Effect of aqueous-based cathode slurry pH and immersion time on corrosion of aluminum current collector in lithium-ion batteries

Corrosion of aluminum can occur during the manufacturing of lithium‐ion batteries when using aqueous‐based cathode slurries. In exposure tests, the alkaline pH value of aqueous‐based cathode slurries and immersing time were revealed as the principle factors that control the corrosion of aluminum during the cathode manufacturing process. The nickel manganese cobalt oxide active material used in the slurry does not have a direct impact on corrosion of the aluminum current collector. The initiation and evolution of localized corrosion on aluminum are closely related to the formation of galvanic cells between aluminum matrix and intermetallic particles. X‐ray photoelectron spectroscopy results confirmed that the pH of cathode slurry was the only factor that alters aluminum surface composition, during which the oxide passive film was gradually degraded into hydroxide.
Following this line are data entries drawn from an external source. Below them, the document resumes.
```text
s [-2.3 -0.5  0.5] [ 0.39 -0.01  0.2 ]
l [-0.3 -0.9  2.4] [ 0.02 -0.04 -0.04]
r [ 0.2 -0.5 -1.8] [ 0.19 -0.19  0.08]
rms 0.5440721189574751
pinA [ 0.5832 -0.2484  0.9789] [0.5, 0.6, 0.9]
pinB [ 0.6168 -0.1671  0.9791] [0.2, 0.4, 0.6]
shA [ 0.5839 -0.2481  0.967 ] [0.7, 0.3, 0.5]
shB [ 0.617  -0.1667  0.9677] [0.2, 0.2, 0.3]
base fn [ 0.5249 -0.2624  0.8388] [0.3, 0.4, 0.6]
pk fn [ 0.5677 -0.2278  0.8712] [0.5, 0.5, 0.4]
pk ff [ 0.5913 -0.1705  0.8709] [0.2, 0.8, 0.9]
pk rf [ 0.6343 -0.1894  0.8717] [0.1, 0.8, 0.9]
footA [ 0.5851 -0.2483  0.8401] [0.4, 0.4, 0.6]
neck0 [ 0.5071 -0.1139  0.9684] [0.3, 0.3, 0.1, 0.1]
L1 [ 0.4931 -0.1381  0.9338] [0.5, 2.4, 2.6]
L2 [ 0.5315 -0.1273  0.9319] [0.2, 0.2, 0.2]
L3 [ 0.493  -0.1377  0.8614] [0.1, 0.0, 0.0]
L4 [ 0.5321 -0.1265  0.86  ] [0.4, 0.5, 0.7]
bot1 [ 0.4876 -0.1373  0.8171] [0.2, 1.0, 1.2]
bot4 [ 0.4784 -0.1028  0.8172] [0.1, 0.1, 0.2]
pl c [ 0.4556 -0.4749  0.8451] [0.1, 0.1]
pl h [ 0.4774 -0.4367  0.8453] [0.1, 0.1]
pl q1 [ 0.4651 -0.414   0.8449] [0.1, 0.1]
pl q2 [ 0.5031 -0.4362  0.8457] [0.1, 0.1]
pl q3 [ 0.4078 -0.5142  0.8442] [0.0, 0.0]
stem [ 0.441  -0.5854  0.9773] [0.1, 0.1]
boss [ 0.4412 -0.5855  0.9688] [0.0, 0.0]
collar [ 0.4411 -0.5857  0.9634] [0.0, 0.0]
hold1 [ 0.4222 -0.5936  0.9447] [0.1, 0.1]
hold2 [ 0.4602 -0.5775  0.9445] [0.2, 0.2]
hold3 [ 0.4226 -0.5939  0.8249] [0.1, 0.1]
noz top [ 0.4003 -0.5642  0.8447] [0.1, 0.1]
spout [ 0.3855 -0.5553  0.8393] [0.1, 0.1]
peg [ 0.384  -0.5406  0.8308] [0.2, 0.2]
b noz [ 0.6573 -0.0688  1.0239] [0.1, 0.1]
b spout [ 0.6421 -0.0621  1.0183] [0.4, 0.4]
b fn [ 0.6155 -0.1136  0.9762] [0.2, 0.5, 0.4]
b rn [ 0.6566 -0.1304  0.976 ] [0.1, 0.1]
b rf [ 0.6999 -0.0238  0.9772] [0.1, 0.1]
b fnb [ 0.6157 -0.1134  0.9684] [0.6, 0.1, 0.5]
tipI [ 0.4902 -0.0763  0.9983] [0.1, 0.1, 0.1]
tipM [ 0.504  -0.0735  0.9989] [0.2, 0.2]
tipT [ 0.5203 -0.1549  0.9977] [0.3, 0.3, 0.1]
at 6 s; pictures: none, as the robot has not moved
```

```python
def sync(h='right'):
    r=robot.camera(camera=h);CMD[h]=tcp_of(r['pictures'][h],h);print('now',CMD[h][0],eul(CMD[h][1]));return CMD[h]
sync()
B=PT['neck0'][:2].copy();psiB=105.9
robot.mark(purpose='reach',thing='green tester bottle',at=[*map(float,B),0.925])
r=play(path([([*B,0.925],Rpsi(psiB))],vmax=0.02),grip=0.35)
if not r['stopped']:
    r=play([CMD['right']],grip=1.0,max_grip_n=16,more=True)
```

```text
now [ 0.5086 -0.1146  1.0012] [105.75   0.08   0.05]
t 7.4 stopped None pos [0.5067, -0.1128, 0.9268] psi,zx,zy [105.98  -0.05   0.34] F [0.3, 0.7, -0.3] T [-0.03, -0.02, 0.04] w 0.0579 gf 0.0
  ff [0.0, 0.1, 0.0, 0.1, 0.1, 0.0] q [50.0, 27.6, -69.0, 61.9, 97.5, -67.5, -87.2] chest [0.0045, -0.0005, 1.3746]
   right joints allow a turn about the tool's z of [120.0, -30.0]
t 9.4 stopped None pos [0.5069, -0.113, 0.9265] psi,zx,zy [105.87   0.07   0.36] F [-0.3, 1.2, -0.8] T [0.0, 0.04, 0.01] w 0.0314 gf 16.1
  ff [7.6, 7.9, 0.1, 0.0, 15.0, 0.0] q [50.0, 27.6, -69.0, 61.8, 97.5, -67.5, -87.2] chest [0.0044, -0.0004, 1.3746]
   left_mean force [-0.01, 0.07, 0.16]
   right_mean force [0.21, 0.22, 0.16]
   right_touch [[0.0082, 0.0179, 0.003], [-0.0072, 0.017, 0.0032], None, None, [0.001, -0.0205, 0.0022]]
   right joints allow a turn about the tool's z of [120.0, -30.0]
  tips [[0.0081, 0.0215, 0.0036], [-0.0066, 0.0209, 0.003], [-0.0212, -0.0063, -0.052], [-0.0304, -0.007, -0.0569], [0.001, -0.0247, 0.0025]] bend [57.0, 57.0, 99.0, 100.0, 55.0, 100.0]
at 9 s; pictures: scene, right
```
Electrochemical characterizations showed that aluminum electrodes gave remarkably different response to the different pH of test solutions. The time‐pH‐variant electrochemical response was ascribed to the change of passive film and electric double layer properties. Corrosion of aluminum can occur during the manufacturing of lithium ion batteries when using aqueous‐based cathode slurries. In exposure tests, the alkaline pH value of aqueous‐based cathode slurries and immersing time were revealed as the principle factors that control the corrosion of aluminum during the cathode manufacturing process.